Certains craignent qu’un virage trop prononcé vers l’Europe n’éloigne les États-Unis et n’amoindrisse la « relation spéciale ». Or, cette relation est aujourd’hui davantage sentimentale que stratégique, fruit de l’histoire plus qu’un programme d’avenir adapté aux intérêts britanniques actuels. Le sondage l’atteste : l’opinion publique britannique perçoit clairement que ses intérêts convergent de plus en plus avec l’Europe, tant en matière de valeurs que de menaces communes.

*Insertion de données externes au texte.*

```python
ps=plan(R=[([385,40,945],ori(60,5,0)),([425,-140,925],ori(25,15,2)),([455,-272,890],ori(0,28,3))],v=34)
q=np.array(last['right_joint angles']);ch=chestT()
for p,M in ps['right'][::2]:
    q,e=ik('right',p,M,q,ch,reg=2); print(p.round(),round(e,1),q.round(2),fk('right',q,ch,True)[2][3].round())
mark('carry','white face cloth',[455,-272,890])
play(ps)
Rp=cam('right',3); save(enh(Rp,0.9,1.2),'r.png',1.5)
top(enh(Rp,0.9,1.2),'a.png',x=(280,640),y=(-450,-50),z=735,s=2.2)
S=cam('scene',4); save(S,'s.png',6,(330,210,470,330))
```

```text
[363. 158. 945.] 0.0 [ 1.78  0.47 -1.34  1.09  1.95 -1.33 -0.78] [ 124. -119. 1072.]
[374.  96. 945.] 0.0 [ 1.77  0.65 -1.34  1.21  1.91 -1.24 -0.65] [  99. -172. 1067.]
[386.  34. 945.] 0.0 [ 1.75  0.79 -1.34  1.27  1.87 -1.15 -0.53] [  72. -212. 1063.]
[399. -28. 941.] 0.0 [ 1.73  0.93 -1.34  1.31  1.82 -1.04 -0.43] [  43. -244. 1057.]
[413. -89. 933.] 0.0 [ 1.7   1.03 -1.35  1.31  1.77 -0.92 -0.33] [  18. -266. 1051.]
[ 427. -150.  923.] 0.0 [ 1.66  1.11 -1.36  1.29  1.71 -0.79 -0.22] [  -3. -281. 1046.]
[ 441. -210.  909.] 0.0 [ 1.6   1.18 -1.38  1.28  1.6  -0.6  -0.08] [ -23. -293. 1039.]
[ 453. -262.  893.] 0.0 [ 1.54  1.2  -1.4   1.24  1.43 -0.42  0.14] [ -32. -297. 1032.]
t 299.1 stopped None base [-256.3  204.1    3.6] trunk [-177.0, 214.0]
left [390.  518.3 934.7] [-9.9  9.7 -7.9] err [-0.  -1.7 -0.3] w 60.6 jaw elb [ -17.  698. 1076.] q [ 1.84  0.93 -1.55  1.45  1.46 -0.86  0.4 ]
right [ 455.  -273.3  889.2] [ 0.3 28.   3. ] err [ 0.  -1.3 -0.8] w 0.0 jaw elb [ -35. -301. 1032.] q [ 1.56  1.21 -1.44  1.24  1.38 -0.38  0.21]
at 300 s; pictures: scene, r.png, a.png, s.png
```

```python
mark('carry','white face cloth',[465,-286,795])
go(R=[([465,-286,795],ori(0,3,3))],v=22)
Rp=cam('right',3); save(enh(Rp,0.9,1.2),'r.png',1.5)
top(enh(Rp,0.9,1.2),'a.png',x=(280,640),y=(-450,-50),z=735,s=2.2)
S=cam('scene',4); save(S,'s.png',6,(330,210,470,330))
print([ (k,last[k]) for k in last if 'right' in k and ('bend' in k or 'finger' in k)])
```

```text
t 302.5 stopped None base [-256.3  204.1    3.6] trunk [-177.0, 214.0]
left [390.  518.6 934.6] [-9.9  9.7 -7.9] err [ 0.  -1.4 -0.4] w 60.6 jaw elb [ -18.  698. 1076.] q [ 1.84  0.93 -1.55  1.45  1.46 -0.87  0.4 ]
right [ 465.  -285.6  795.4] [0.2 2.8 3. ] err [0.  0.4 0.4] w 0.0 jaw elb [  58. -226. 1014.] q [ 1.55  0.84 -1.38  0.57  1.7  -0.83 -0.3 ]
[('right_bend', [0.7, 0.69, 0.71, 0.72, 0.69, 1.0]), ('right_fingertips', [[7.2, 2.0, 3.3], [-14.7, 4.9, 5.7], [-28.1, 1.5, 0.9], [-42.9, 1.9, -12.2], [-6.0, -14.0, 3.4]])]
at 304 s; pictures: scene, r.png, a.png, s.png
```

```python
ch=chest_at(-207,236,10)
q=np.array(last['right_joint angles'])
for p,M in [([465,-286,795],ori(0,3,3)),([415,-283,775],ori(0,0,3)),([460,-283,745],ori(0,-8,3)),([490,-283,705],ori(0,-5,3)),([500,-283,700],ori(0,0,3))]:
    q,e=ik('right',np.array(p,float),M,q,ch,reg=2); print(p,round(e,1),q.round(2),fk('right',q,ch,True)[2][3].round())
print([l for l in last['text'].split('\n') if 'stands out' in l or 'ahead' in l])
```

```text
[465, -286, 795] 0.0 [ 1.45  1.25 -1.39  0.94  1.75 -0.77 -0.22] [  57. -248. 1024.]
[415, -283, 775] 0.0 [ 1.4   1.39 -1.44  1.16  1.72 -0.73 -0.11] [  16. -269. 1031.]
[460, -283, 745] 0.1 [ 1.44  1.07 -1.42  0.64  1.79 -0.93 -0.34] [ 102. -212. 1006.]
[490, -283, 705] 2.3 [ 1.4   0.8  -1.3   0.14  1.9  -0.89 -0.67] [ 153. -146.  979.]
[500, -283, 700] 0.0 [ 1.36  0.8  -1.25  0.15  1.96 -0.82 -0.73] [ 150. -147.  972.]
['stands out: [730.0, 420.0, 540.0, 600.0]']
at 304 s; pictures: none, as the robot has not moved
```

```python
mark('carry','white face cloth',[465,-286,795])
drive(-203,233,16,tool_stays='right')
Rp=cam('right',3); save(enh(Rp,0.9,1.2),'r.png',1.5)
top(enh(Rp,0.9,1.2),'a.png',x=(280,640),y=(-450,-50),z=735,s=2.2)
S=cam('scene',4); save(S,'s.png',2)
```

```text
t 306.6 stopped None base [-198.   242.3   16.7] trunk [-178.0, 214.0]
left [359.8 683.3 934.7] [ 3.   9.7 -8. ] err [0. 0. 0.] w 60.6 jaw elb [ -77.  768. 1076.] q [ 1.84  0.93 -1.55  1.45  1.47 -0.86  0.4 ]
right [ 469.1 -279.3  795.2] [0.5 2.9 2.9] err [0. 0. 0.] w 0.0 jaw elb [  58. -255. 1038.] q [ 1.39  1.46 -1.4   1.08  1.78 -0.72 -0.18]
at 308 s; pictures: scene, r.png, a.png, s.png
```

En définitive, il s’agit d’une question d’autonomie. Le Royaume-Uni doit prendre en main son avenir stratégique, reconnaître l’évolution des alliances et montrer le courage de s’adapter. Les États-Unis resteront un partenaire proche, mais ne peuvent plus constituer le seul pilier de sa stratégie. L’Europe, malgré ses imperfections, offre une opportunité non seulement de coopération mais aussi de leadership. Le Royaume-Uni a les capacités pour jouer un rôle moteur dans cette construction, et la grande stratégie britannique possède des bases solides d’autonomie à exploiter. La seule vraie interrogation est désormais celle de la volonté.

Emma Salisbury, Ph.D., est chercheuse senior non résidente au Programme de sécurité nationale de l’Foreign Policy Research Institute et associée au Royal Navy Strategic Studies Centre.